A profissional acrescenta ainda que “essa pressão por causa do medo da morte oncológica ou do medo da morte pela pandemia tem trazido complicações à saúde mental dos pacientes. Isso tem sido uma queixa frequente nos nossos consultórios de pediatria do hospital, sobretudo vinda dos pacientes adolescentes”, ressalta.

“Por causa desse medo os familiares ficam com a sensação da morte assombrando. Nesse caso, a equipe multiprofissional busca entender todo o contexto dos pacientes e dos familiares, fazendo o acompanhamento psicológico intensivo”, explica Maíra Amaral Souza, psicóloga clínica do Oncológico Infantil.

Ainda de acordo com a psicóloga, cada criança ou familiar reage de maneira diferente diante de todo esse contexto de medo gerado pela pandemia. “Alguns ficam mais ansiosos, outros mais angustiados, irritados ou até agressivos. Pensar sobre o medo da própria morte ou a morte de um filho pode ser muito difícil e insuportável.
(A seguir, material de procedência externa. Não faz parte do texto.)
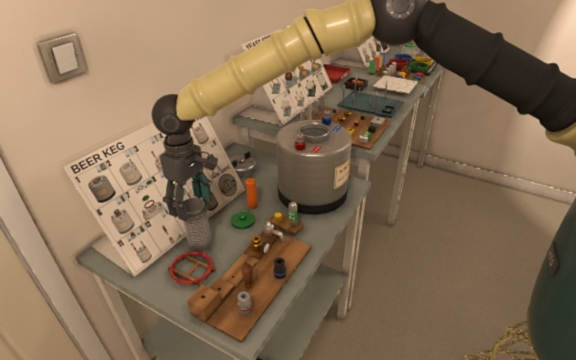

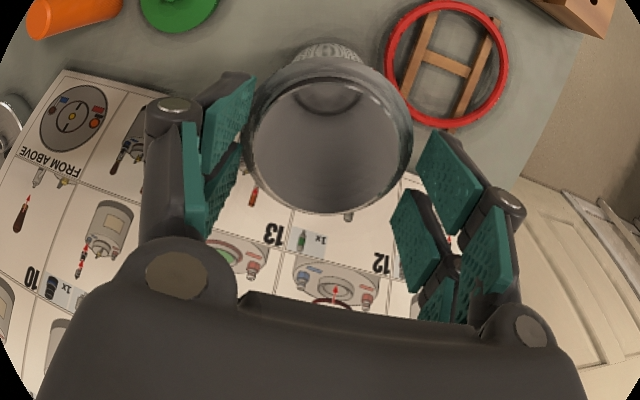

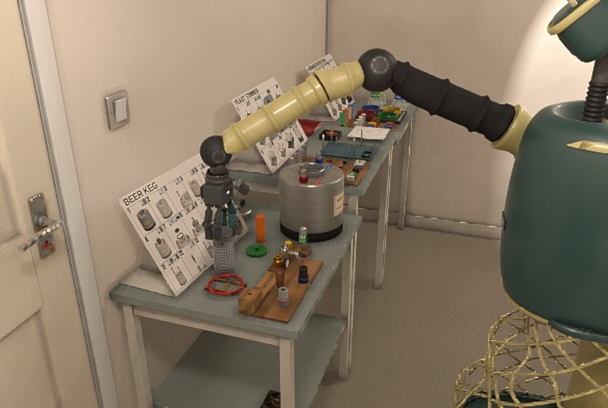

Neste momento, estamos diante dela, por isso, é impossível não pensar sobre”, pondera Maíra.

Para dar suporte aos familiares de pacientes que estão no leito, o hospital oferece atendimento para cada caso específico, como explica a terapeuta ocupacional Cristiana Fernandes, que integra a equipe multiprofissional a unidade. “Fazemos uma avaliação pontual e desenvolvemos atividades cognitivas, perceptivas e de socialização, permitindo a interação com os familiares e favorecendo a autonomia, independência e a melhora da qualidade de vida do paciente”, explica Cristiana.

Para os pacientes que não estão internados, mas que recebem o atendimento ambulatorial no hospital, a terapeuta recomenda algumas atividades para amenizar a tensão da pandemia em casa. “As famílias precisam fazer coisas que gostam, atividades que tenham afinidades ou aptidão, como por exemplo, a pintura. Elas contribuem para a melhoria do cotidiano familiar, diminuindo o sentimento de medo diante da rotina incerta e dura da pandemia”, conclui.